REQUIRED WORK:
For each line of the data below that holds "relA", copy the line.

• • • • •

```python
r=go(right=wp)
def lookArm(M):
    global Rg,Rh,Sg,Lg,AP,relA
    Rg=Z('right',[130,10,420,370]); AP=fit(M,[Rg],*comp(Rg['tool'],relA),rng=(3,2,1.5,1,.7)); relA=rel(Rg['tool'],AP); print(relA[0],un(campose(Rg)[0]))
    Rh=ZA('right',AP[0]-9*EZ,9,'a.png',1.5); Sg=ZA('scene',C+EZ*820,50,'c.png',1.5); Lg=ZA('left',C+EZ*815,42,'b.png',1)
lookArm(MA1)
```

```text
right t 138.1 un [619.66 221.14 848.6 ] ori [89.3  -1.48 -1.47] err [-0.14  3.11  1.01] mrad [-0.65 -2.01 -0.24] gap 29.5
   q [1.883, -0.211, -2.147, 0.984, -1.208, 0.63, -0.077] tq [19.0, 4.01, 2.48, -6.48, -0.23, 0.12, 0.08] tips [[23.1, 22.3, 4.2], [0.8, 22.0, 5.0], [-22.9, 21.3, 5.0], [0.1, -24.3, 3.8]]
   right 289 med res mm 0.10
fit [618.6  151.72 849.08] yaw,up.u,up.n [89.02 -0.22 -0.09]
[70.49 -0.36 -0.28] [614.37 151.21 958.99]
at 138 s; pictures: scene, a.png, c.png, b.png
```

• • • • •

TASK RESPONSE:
    global Rg,Rh,Sg,Lg,AP,relA
    Rg=Z('right',[130,10,420,370]); AP=fit(M,[Rg],*comp(Rg['tool'],relA),rng=(3,2,1.5,1,.7)); relA=rel(Rg['tool'],AP); print(relA[0],un(campose(Rg)[0]))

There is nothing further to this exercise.